Medical Marijuana and Cannabidiol Research Expansion Act
- Long title: To expand research on cannabidiol and marijuana, and for other purposes.
- Enacted by: the 117th United States Congress
- Effective: December 2, 2022

Citations
- Public law: Pub. L. 117–215 (text) (PDF)
- Statutes at Large: 136 Stat. 2257

Legislative history
- Introduced in the House as H.R. 8454 by Earl Blumenauer (D–OR) on July 21, 2022; Passed the House on July 26, 2022 (325–95); Passed the Senate on November 16, 2022 (voice vote) ; Signed into law by President Joe Biden on December 2, 2022;

= Medical Marijuana and Cannabidiol Research Expansion Act =

2022 Act of the United States Congress

The Medical Marijuana and Cannabidiol Research Expansion Act is an Act of Congress allowing medical research on cannabis. The act is "the first standalone marijuana-related bill approved by both chambers of the United States Congress".

==History==
The bill was introduced in the Senate February 4, 2021, by Senators Dianne Feinstein (D) of California, Brian Schatz (D) of Hawaii, and Chuck Grassley (R) of Iowa as S.253; it was forwarded unanimously by the Senate Committee on the Judiciary and passed by Senate unanimously on March 24, 2022. A new bill with minor changes was introduced in House on July 21, 2022, by four Republicans and two Democrats; Rep. Earl Blumenauer of Oregon was the lead sponsor. It was passed by House under suspension of the rules 395-25 five days later. On November 16, 2022, the Senate passed the House bill by voice vote and sent it to the President to be signed into law. President Biden signed the bill into law on December 2, 2022.

==Provisions==
The act requires the Drug Enforcement Administration to register researchers and suppliers of cannabis for medical research in a timely manner, who will then be able to legally manufacture, distribute, dispense and possess the substance.
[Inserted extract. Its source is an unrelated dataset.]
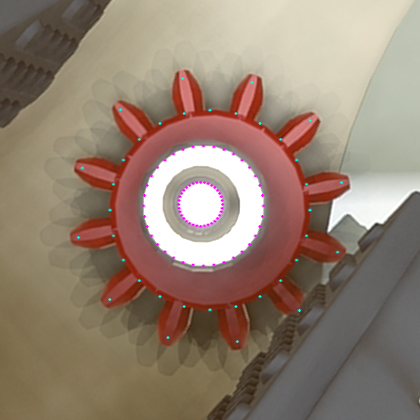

It also creates a mechanism for FDA approval of drugs derived from the cannabis plant and "[p]rotects doctors who may now discuss the harms and benefits of using cannabis and cannabis derivatives." (Note: Title III states "It shall not be a violation of the Controlled Substances Act (21 U.S.C. 801 et seq.) for a State-licensed physician to discuss—(1) the currently known potential harms and benefits of marijuana derivatives, including cannabidiol, as a treatment with the legal guardian of the patient of the physician if the patient is a child; or (2) the currently known potential harms and benefits of marijuana and marijuana derivatives, including cannabidiol, as a treatment with the patient or the legal guardian of the patient of the physician if the patient is a legal adult.") It also requires the Department of Health and Human Services to investigate the medical utility of cannabis and barriers that exist to conducting research, and requires the Attorney General to conduct an annual review to ensure that cannabis is being adequately produced for research purposes.